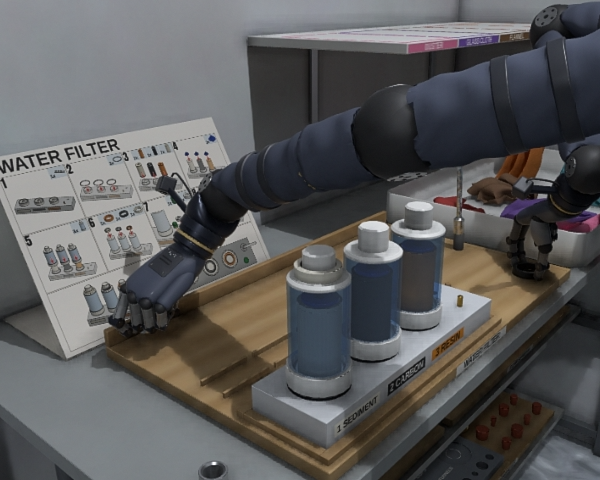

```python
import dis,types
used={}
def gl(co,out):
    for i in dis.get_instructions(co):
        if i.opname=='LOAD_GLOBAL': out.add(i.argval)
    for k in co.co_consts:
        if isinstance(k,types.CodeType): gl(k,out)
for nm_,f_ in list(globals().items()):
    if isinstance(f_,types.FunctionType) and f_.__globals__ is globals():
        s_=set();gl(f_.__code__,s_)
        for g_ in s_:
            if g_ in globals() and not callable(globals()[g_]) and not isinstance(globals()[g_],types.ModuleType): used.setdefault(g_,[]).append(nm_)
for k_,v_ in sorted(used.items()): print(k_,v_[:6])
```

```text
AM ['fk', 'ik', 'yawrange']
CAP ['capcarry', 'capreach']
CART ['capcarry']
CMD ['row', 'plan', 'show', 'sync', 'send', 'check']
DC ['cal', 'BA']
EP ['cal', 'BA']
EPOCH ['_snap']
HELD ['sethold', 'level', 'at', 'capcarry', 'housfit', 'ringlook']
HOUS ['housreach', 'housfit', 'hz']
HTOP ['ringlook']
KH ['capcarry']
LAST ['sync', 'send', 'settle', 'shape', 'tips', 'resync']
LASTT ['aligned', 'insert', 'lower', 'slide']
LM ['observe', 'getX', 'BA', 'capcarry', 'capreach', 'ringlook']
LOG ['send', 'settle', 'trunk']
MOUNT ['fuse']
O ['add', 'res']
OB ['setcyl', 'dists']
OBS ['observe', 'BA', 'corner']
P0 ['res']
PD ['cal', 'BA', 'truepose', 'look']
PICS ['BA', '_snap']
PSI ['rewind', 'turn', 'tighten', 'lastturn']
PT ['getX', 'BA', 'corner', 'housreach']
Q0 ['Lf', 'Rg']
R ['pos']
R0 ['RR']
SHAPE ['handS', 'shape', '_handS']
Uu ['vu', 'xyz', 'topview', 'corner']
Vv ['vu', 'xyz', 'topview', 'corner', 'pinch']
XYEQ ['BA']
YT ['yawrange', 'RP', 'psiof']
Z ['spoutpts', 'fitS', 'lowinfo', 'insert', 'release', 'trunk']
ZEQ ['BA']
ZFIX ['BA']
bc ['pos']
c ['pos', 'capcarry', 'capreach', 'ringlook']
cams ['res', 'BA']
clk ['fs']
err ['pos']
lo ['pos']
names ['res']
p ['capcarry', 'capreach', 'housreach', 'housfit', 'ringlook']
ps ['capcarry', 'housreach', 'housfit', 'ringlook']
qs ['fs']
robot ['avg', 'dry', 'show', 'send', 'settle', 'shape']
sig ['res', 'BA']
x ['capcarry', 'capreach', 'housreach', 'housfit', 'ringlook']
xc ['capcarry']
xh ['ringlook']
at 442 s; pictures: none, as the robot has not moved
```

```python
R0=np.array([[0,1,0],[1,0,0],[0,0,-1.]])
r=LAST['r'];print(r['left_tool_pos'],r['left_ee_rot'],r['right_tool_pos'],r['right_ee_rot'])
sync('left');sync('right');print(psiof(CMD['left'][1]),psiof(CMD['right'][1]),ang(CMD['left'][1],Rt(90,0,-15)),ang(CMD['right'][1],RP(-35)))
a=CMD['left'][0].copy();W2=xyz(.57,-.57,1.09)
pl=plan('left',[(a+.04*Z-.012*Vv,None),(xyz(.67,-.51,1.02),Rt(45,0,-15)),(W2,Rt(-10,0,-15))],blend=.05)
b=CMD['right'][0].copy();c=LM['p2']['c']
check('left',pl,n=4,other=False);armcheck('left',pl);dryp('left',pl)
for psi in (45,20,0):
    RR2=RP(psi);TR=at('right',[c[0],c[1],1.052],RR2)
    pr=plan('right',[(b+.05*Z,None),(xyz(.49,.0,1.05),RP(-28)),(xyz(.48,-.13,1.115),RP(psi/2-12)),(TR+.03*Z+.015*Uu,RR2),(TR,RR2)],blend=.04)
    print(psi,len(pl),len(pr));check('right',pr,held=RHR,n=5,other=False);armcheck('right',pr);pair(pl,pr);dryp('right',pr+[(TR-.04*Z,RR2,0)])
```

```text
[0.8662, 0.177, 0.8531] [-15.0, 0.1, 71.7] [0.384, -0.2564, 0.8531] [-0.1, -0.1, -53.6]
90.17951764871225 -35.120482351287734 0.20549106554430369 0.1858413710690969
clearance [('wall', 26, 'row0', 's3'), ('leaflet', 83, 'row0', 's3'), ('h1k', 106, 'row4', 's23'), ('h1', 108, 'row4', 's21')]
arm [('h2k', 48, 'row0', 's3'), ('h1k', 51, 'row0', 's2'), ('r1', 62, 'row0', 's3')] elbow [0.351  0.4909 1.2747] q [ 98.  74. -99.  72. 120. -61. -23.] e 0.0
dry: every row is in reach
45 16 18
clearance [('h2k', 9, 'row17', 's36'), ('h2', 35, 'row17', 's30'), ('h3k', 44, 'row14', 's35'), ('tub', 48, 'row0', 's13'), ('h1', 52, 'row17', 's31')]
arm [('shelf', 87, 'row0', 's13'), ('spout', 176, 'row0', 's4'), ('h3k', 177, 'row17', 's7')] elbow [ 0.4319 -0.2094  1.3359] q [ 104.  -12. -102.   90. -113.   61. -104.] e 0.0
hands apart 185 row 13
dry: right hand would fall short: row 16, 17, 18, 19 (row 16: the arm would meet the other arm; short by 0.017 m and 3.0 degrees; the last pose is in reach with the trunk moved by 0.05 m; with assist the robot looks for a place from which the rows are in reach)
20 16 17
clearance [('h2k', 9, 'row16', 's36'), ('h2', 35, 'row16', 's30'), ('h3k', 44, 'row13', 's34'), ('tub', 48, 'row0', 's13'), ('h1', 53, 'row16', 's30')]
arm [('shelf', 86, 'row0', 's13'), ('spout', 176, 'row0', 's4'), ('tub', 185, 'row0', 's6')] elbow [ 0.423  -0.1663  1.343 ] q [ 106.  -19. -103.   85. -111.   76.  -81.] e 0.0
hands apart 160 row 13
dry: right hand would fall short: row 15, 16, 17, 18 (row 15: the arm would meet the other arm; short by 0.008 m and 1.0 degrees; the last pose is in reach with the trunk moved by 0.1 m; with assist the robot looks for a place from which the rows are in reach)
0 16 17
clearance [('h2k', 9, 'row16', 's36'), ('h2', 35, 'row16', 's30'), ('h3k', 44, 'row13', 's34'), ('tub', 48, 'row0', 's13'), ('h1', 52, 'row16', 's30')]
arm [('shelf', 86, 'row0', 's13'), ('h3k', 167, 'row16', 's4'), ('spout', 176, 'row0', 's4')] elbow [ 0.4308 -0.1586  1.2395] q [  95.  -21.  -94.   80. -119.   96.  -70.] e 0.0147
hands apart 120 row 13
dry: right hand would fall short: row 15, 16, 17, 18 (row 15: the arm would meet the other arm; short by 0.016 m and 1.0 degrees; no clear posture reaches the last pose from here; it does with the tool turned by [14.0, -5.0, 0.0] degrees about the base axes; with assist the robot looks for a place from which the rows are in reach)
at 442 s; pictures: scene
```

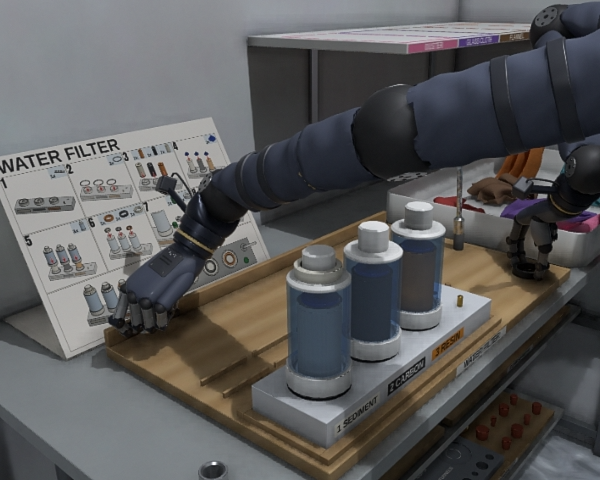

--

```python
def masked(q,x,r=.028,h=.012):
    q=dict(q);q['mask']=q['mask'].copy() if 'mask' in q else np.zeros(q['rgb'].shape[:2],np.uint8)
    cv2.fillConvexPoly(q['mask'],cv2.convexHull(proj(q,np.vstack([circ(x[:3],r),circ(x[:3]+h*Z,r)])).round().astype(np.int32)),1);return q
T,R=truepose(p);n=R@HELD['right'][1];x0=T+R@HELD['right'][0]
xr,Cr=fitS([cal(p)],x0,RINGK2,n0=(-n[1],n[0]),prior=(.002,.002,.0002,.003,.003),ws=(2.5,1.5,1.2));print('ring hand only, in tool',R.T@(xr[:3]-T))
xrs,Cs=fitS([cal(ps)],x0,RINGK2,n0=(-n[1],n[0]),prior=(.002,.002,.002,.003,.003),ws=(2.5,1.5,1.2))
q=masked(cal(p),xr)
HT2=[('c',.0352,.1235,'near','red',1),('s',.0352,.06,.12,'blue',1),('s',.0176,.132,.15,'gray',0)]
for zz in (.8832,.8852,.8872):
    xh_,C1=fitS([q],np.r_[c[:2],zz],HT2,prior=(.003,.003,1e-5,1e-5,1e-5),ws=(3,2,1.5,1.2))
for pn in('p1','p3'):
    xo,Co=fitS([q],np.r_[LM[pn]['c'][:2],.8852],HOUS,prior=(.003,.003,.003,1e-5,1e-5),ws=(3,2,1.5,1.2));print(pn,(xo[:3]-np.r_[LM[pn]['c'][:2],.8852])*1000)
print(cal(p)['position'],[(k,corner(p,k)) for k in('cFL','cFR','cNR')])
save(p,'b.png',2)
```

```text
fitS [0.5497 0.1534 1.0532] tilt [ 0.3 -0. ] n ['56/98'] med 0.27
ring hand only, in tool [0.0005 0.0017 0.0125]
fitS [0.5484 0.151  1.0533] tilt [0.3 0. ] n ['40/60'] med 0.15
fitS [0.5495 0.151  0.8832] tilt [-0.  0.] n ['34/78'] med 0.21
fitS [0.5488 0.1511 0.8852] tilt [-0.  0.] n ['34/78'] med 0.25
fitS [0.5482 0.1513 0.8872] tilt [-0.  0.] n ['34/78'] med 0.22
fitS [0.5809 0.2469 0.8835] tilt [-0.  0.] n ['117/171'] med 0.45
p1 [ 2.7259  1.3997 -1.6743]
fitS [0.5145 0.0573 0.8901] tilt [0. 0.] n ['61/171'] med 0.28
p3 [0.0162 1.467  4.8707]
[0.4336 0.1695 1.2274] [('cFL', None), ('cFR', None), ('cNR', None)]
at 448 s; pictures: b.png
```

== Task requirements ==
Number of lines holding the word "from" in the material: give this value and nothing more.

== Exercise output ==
3